Secret Is Working On New Apps, Won’t Shut Down Original Product

Secret Inc. — makers of the”anonymish” app Secret, which lets users post notes to friends, friends-of-friends, or those in their vicinity without revealing their identities — crashed through the highs and lows of startup life in the last year, generating a lot of interest and notoriety for its gossipy, eponymous app, and then almost as quickly disappearing off the radar and losing its co-founder.

Now, TechCrunch has learned that the team is going to make another go of it. Secret is working on new apps, including taking its enterprise-focused product, Secret Dens for work, to a beta launch in the the coming weeks. But, contrary to some reports, Secret itself is not shutting down, nor is the startup pivoting into a life as an app incubator.

“We often talk internally about ways to build upon what we’ve created, but we do not have plans to shut down Secret, the app, or pivot Secret the company into an incubator,” co-founder and CEO David Byttow told us. “In fact, the product has increased momentum in the last month driven by usage during Spring Break. It is true that we’re working on a couple really interesting things, and I couldn’t be more excited to share them when they’re ready.” Secret — which has raised $35 million to date — is also hiring people, he said.

The rumors of pivots come at a time of regrouping for Secret, whose other co-founder Chrys Bader left in January, amid other key departures among the small team. They include mobile engineer Sara Haider, who left Twitter for Secret, and in a strange twist of fate left Secret for Periscope, which is now part of Twitter.

We are still trying to figure out what new apps — or new services — Secret may be launching. But in the meantime, the startup is also going to be giving some more oxygen to projects that are already out in the open.

Secret Dens — the company’s anonymous app for the workplace — is currently being used “very much” at Google, Facebook and Twitter in closed trials we understand. In the coming weeks, Secret Dens will launch an open beta for new companies to join in. For now, it’s still a free product.

Ping, an AI-based app that the Secret team built in a weekend, is getting less air. The app, which delivers app, film, and reading recommendations, as well as other informative tidbits, is currently in maintenance mode and getting only minor traffic.

To be sure, the flagship app has seen better days. AppAnnie numbers show it currently ranked 189th in the App Store for social networking apps in the U.S., having peaked at number 11 in the same category (and 61 overall) last summer.

Why the decline? Most likely a confluence of a number of reasons. Secret first rose buoyed by a growing public interest in social networking that doesn’t reveal everything to everyone, or only leaves it shared for a moment — others in the category include Whisper, Snapchat, and a wave of encrypted messaging apps like Wickr and many more. The buzz around Secret and its gossipy bedrock then grew as the app allowed posts to get shared and viewed online and raised funding. Then, just as quickly as some people ran to Secret, they ran away, with backlash over the often unbridled negativity of people on the app, all under the cloak of anonymity.

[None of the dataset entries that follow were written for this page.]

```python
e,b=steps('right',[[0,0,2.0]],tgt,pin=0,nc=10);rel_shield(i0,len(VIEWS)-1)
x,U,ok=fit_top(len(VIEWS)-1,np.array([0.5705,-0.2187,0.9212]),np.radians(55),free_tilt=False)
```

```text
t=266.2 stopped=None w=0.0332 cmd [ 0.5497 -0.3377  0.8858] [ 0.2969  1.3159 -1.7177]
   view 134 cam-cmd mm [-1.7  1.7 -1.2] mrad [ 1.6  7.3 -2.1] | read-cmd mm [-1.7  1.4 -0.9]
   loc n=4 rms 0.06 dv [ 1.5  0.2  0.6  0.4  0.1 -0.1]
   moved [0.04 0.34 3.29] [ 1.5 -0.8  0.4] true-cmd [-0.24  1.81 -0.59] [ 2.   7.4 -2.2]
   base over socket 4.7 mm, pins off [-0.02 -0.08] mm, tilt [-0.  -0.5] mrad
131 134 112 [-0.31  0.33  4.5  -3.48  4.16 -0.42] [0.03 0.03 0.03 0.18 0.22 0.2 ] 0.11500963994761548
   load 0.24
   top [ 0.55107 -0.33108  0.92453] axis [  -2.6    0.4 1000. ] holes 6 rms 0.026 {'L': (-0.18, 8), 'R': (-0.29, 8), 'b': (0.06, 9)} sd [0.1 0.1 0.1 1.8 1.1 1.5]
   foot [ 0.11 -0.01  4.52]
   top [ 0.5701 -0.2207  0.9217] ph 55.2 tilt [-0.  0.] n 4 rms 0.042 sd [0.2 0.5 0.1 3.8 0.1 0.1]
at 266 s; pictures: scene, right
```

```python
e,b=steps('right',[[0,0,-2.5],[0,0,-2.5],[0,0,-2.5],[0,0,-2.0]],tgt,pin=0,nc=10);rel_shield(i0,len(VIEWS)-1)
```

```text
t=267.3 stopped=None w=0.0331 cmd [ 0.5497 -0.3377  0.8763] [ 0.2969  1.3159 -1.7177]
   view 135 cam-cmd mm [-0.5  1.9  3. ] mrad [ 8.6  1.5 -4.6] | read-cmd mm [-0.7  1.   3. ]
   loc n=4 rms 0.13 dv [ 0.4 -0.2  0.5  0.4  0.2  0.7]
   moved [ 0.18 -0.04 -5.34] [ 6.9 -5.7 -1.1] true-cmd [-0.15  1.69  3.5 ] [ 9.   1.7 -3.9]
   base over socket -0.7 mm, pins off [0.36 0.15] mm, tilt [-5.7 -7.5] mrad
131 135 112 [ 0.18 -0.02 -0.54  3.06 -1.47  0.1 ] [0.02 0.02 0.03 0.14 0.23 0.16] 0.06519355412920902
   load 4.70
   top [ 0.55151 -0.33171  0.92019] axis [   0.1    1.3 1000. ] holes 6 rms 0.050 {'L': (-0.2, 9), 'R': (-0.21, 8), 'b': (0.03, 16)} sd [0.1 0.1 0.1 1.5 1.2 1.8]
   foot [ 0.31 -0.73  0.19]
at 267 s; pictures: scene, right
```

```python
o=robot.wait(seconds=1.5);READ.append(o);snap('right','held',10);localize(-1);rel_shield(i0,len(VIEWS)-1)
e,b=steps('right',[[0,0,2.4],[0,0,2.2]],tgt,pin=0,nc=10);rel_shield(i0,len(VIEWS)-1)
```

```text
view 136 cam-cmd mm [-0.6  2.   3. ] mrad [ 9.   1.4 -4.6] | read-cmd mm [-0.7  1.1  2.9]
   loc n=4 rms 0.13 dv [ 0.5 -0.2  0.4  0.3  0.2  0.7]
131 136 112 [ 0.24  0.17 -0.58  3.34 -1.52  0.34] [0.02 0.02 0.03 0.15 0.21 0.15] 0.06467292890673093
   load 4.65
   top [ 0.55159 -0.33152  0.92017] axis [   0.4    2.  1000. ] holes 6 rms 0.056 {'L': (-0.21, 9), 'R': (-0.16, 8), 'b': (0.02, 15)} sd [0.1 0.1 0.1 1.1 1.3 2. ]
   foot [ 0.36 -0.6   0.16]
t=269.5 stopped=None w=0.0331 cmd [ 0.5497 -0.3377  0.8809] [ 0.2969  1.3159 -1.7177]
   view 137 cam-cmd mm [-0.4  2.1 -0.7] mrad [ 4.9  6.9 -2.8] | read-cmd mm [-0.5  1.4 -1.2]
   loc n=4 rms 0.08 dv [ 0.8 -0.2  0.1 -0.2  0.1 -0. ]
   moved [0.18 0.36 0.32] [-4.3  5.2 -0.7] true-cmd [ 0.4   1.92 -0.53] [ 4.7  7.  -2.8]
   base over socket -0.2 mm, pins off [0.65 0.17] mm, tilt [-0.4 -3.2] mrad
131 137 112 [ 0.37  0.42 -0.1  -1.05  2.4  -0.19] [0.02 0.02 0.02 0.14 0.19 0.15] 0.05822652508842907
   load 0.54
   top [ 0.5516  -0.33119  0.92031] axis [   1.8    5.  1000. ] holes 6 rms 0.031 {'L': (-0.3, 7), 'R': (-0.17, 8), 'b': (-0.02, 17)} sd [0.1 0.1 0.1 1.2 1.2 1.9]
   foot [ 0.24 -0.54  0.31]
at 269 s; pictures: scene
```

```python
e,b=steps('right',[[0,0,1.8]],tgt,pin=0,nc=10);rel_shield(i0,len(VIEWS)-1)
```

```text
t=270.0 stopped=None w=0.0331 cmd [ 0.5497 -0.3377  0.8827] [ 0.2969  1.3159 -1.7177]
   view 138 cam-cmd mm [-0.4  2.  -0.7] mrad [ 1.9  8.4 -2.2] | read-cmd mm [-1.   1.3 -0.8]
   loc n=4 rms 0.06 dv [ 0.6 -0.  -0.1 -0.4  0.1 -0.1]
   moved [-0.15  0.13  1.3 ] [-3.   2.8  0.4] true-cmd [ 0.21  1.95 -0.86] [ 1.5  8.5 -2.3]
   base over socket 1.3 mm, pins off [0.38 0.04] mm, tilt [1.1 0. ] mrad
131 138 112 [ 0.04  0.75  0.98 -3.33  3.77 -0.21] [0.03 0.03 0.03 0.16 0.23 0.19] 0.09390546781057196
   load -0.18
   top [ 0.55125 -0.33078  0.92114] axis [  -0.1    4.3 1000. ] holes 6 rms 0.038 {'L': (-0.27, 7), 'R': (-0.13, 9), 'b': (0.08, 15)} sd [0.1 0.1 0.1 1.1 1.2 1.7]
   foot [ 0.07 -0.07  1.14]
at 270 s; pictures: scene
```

Beyond that, Secret has faced a more prosaic and universal fate. Secret has not managed to keep a large momentum of users adopting the app and talking about it. This a big challenge for many developers in an app market. A developer who works in app analytics recently told me that between 60-70% of consumers who download apps do not open them three months after they get them. It’s a problem of keeping users interested amid the rise of whatever app is the next big thing.

But from what we understand, Secret’s download numbers don’t tell the whole story.

Secret, responding to public comments and its falling star, revamped the app completely, adding private chat, removing the web links, and getting stricter on how to manage negative posts.

At the time, it got dinged for redesigning its main app to look and behave more like other popular social apps, Yik Yak and Snapchat among them. But that younger demographic is exactly the one that Secret is aiming for, and with some success, it seems. The app has apparently seen an increase in engagement when narrowed down to specific locations where it happens to be popular, for example a beach resort around the time of Spring Break. In these cases, the app can see as many as several posts coming up per minute.

Other areas where Secret is doing well? Internationally, with especially active users in Indonesia, which seems to do brisk business in smaller social apps. Indonesia, a parallel universe where Path and Secret are popular.

All of this will go on. The plan will be, we’ve heard, is for the startup to “double down” in areas where Secret is seeing more activity.